Stateful storage No The function only reads configuration and returns a response.

Architecture

flowchart LR
    af[Azure Function app] --> mi[Managed identity]
    mi --> kv[Azure Key Vault]
    kv --> secret[Referenced secret value]
    secret --> af

Behavior

sequenceDiagram
    participant Config as App setting with @Microsoft.KeyVault(...)
    participant Platform as App Service / Functions platform
    participant MI as Managed identity
    participant KV as Azure Key Vault
    participant Func as HTTP function

    Note over Platform: Startup / config refresh
    Config->>Platform: declare Key Vault reference
    Platform->>MI: authenticate
    MI->>KV: request referenced secret
    KV-->>Platform: return secret value
    Platform-->>Func: expose resolved value as environment variable
    Func->>Func: read os.getenv(...)
    Func-->>Platform: log non-secret metadata and respond

Prerequisites

  • Python 3.10+
  • Azure Functions Core Tools v4
  • Azure Function App with a system-assigned or user-assigned managed identity
  • Azure Key Vault secret such as demo-api-key
  • Key Vault access allowing the function app identity to read the secret

Project Structure

examples/security-and-tenancy/secretless_keyvault/
|-- function_app.py
|-- host.json
|-- local.settings.json.example
|-- pyproject.toml
`-- README.md

Implementation

The code stays intentionally small. The function reads a value from environment variables and logs whether the platform resolved it successfully.

upstream_api_key = os.getenv("UPSTREAM_API_KEY", "")
secret_loaded = bool(upstream_api_key)

logger.info(
    "Key Vault-backed setting loaded",
    extra={"secret_name": secret_name, "secret_loaded": secret_loaded},
)

In Azure, configure the app setting as a Key Vault reference instead of storing the raw secret directly.

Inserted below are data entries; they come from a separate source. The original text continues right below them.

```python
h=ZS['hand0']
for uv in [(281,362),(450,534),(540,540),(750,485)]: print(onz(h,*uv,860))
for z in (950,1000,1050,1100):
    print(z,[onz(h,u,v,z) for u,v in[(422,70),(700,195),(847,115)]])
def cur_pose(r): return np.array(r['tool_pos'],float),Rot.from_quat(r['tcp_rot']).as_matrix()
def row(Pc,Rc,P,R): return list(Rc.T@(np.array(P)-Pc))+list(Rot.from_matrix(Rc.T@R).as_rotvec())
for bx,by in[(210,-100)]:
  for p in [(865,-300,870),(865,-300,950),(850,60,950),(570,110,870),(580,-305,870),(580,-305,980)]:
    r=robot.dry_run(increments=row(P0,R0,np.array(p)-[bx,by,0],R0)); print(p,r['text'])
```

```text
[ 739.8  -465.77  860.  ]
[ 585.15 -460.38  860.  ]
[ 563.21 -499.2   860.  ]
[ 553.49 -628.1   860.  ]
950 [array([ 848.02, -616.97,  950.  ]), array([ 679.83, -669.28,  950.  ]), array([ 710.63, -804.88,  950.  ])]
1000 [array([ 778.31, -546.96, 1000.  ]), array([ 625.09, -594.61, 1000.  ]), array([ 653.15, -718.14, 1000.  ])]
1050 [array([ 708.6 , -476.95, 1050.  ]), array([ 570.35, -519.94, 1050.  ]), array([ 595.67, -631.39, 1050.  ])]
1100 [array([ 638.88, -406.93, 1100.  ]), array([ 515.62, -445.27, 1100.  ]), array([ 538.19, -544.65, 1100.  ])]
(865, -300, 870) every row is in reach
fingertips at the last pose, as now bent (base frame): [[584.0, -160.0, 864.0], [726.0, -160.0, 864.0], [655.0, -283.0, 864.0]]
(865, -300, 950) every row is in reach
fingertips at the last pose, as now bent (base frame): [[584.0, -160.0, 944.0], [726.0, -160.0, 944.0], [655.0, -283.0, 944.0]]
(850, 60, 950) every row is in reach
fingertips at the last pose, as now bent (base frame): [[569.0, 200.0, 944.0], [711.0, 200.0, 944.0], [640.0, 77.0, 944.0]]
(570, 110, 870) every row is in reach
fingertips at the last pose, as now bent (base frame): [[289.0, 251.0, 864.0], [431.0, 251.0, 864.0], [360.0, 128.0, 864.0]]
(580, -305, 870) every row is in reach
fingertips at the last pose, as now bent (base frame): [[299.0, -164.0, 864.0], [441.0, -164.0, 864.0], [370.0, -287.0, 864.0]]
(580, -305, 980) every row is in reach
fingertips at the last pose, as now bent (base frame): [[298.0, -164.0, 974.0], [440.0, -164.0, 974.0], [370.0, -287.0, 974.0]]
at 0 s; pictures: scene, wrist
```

UPSTREAM_API_KEY=@Microsoft.KeyVault(SecretUri=https://<vault-name>.vault.azure.net/secrets/demo-api-key/)

At startup or config refresh time, the Functions platform resolves that reference through managed identity and makes the resulting secret available to the function as a normal environment variable.

Run Locally

cd examples/security-and-tenancy/secretless_keyvault
pip install -e ".[dev]"
func start

For local development, place a placeholder or test-only value in local.settings.json. In Azure, replace that value with the Key Vault reference syntax shown above.

Expected Output

[Information] Executing 'Functions.secretless_keyvault'
[Information] Key Vault-backed setting loaded: True
[Information] Executed 'Functions.secretless_keyvault' (Succeeded)

Production Considerations

  • Caching: Key Vault references are platform-resolved, so secret refresh is not per-request.
  • Logging: never emit the secret itself; log only presence, name, version hints, or source metadata.
  • Availability: a broken reference or missing identity permission becomes a configuration issue, not code logic.
  • Security: prefer least-privilege access policies or RBAC scoped to the exact secrets required.
  • Rotation: rotate the secret in Key Vault while preserving the app setting name consumed by code.